Strum is also involved in the Coop effort. She says it could become a reality within a couple of years.

Credit Union
Another badly needed service on the street is a bank. Bernard Smith in particular has been pushing that idea, and has even found a space for it---the Forbes Restoration building at 2172 Gottingen, which once used to house a bank, and still has the vault. Forbes also owns the building next door so could simply shift its operation, says Smith.

click to enlarge Gottingen Street changing in big ways
The Forbes Restorations building has been suggested as the location of a new Gottingen Street credit union.
In fact, two years ago INova Credit Union was "very much focused" on moving its operation from Almon Street to Gottingen Street, says Willy Robinson, general manager. But there wasn't then a space on Gottingen that met its needs, and the credit union instead jumped at the opportunity to move into the former CNIB building at Almon and Windsor Streets. That move is taking all of the organization's energy at the moment, says Robinson.

Still, the move to Gottingen "will probably happen one of these days," she says. "Once we get a really good anchor credit union going [on Almon Street], we can look at Gottingen again. Also, there isn't any reason people on Gottingen Street can't open up their own credit union under the auspices of INova. They could hire their own people, get their own budgets going and use all of our resources and make it happen that way."

Just like Coop Atlantic could provide its expertise, its management template and its advice, and provide product to the door of a new Gottingen Street cooperative grocery store owned by locals, Robinson says that INova could provide its expertise, its management template, its advice and provide the capital needed to run a Gottigen Street cooperative credit union.

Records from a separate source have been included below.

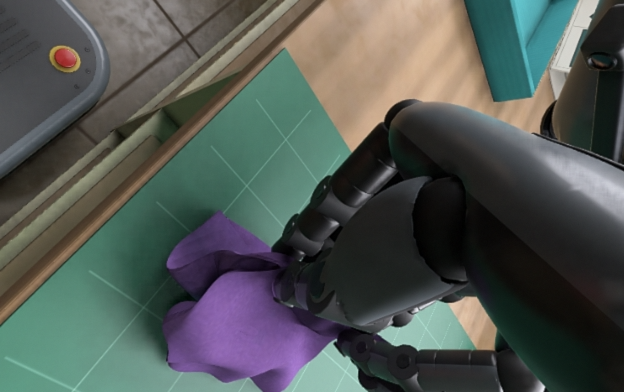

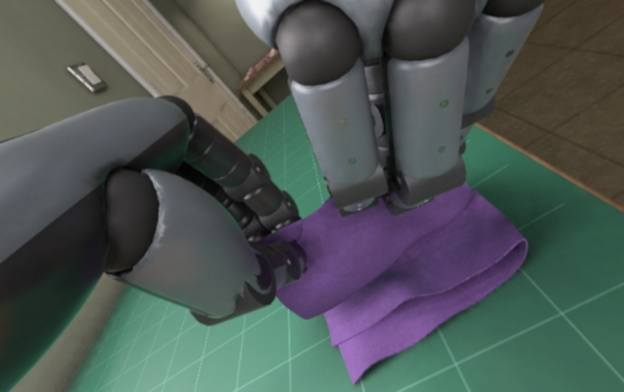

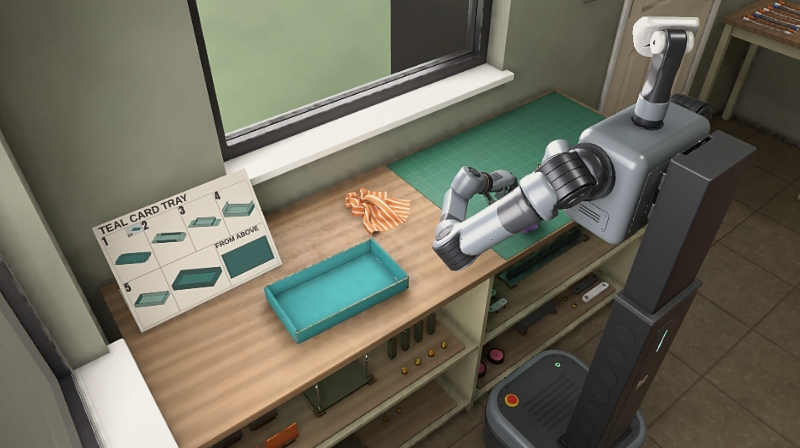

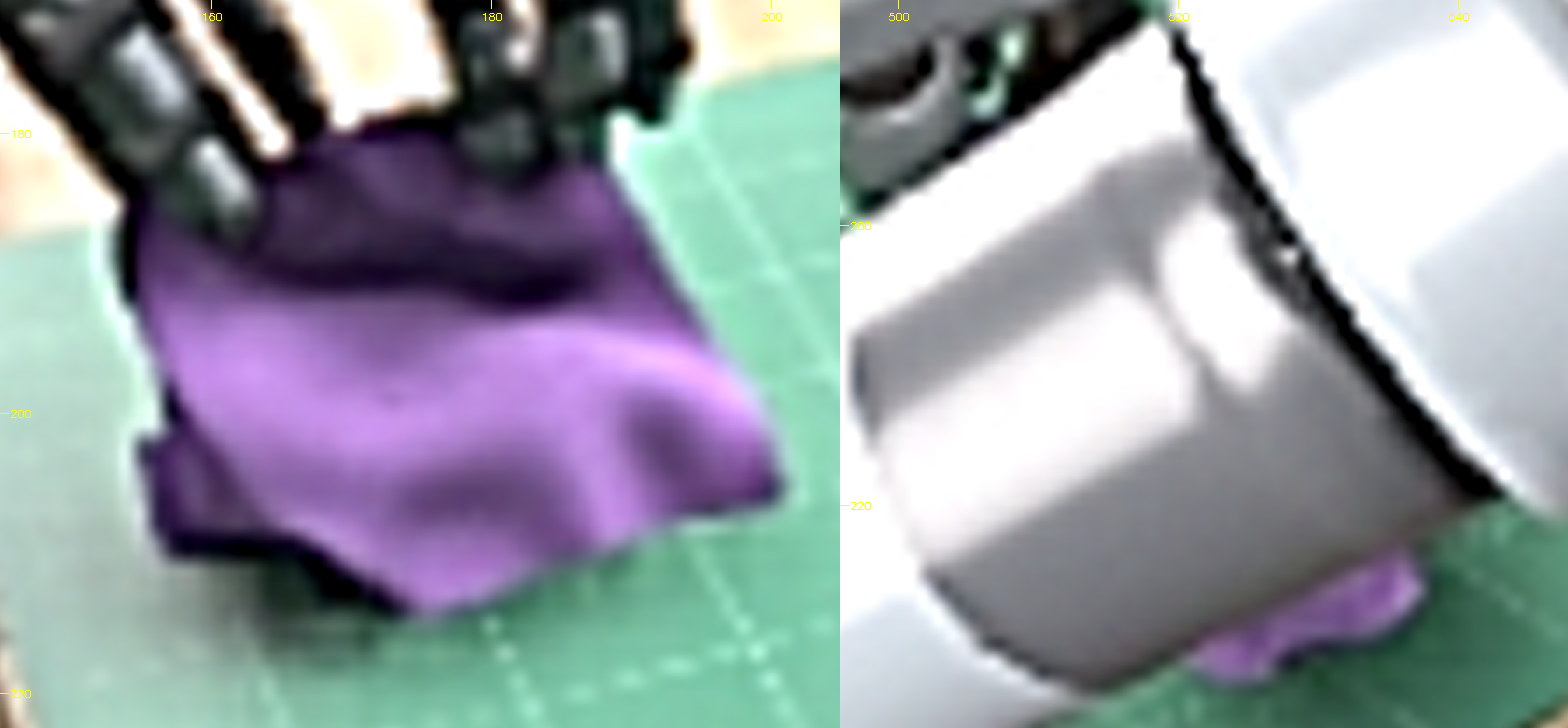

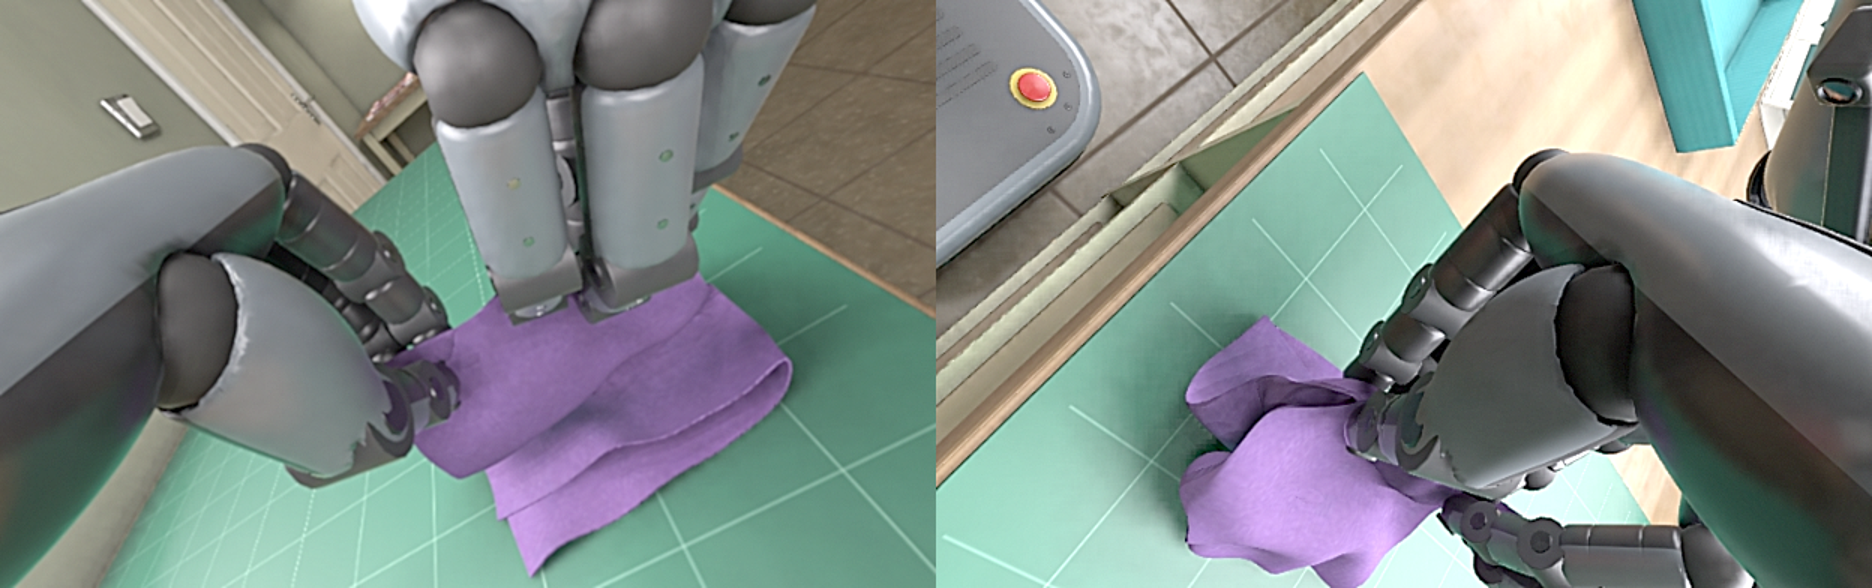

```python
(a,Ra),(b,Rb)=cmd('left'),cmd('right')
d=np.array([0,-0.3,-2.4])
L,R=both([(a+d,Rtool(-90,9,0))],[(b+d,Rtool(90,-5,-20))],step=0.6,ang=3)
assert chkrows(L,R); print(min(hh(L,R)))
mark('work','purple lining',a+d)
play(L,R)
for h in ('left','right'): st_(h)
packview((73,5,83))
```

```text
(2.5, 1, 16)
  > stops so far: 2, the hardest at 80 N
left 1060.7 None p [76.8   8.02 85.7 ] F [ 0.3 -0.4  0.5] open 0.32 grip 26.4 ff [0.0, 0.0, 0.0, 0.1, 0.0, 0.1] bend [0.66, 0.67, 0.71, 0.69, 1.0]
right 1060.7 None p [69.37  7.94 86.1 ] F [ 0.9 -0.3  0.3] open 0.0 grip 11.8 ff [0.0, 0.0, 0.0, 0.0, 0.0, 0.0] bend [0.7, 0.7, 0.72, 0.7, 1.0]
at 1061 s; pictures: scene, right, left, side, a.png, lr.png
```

"If you have everything taken care of for you, then it's no different than anyone else going and getting a job in a bank," says Robinson. "If we ever do go to Gottingen Street, I'd like to see it run by people who live in the area, as much as possible.

"It could look like anything you want it to look like," continues Robinson. "It could look like just an office with a cash machine and a couple of people who are advisors.

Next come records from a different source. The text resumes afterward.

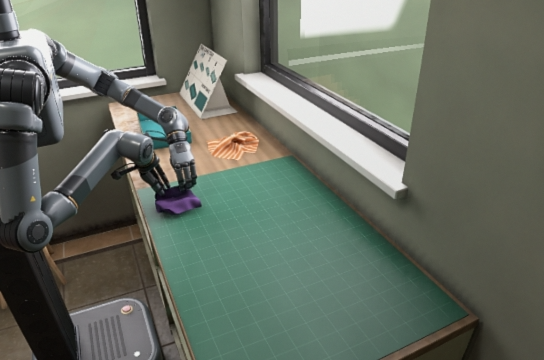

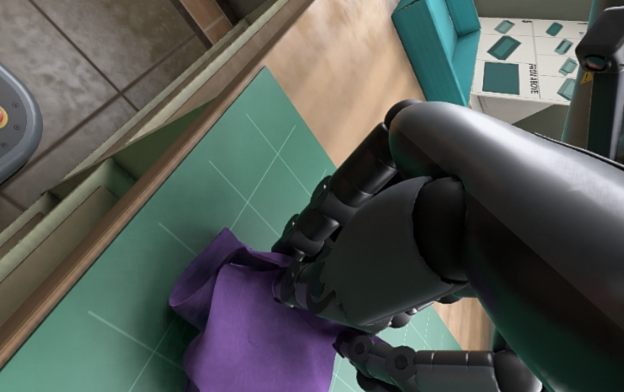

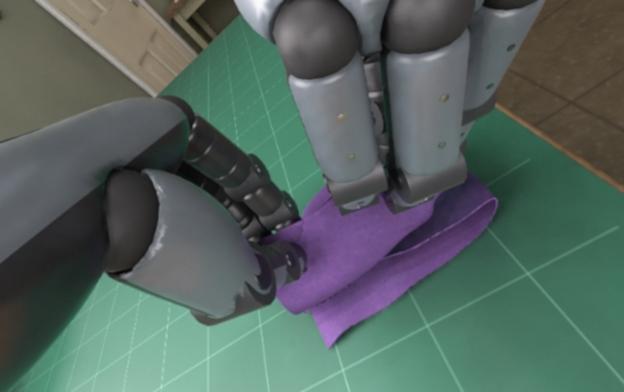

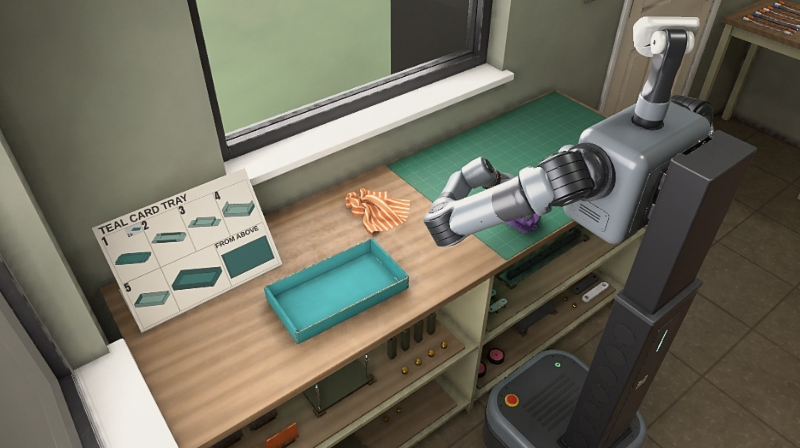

"It needs to happen," she says.

A new air
But whether the Gottingen Street area is open to the challenges of organizing its own cooperative grocery and credit union organizations is an open question. Strum, at Backpackers, thinks that it is. So does Moloney, at the North End Community Health Clinic.

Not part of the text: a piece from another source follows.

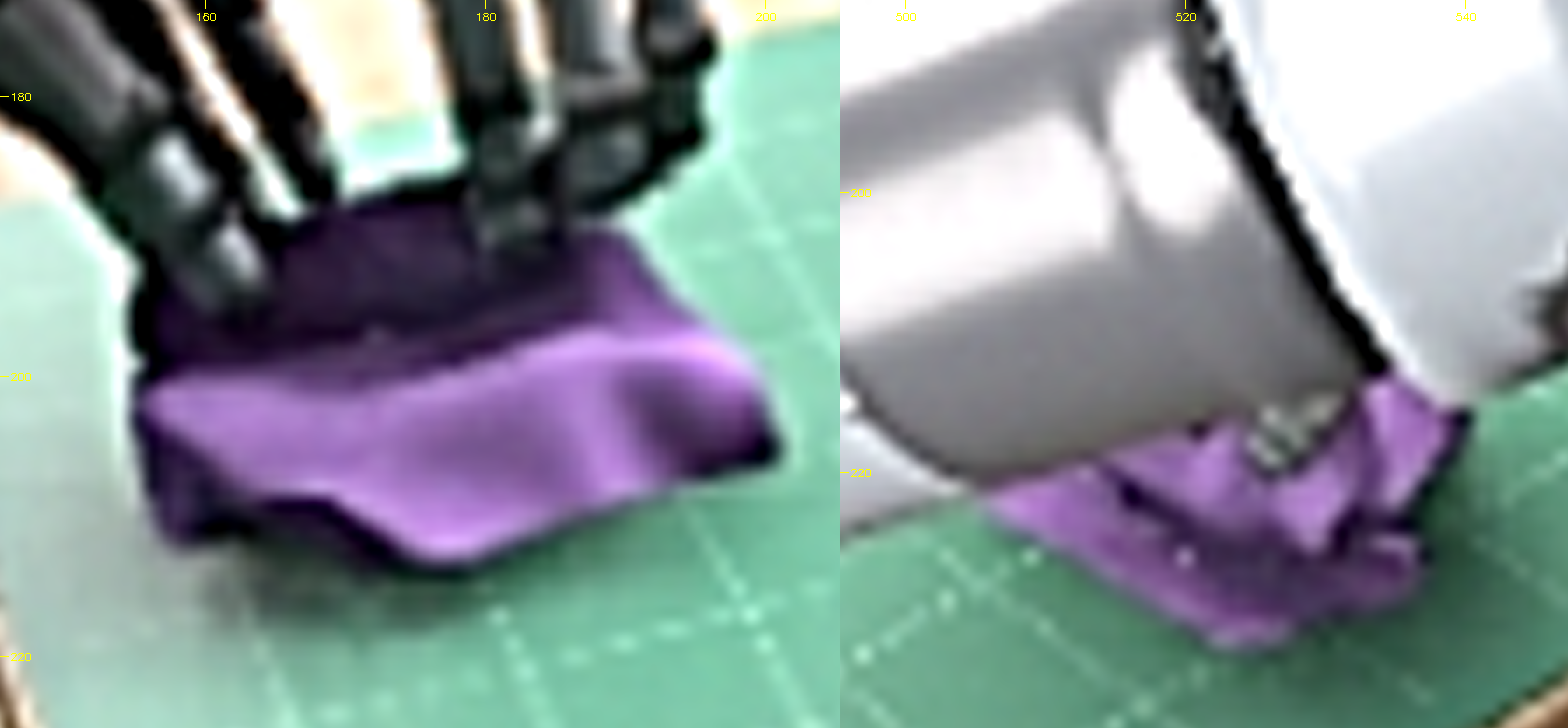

"We had over 20 people sign up not just as interested in the Coop, but as saying they would be actively involved in the effort," says Moloney. "Residents want to see this happen."

And with the new organizational strength and expertise that Bernard Smith brings to the Business Improvement District, people on the street seem to have a more positive attitude generally.

click to enlarge Gottingen Street changing in big ways
Fencing surrounds the MET building in anticipation of its demolition.
And then there are changes on the ground. The former Diamonds Bar building was torn down last month, and the construction fencing was last week moved down the street to the former Mitchell's Environmental Treasures building, the biggest and ugliest eyesore, not to mention source of rats, on the street. Demolition is underway---workers are dismantling parts of the interior of the building today, and passersby should start seeing the exterior coming down any day now.

The physical removal of MET will be transformative, bringing about a huge change in mental outlook of the street. But the other changes afoot on Gottingen may be even bigger.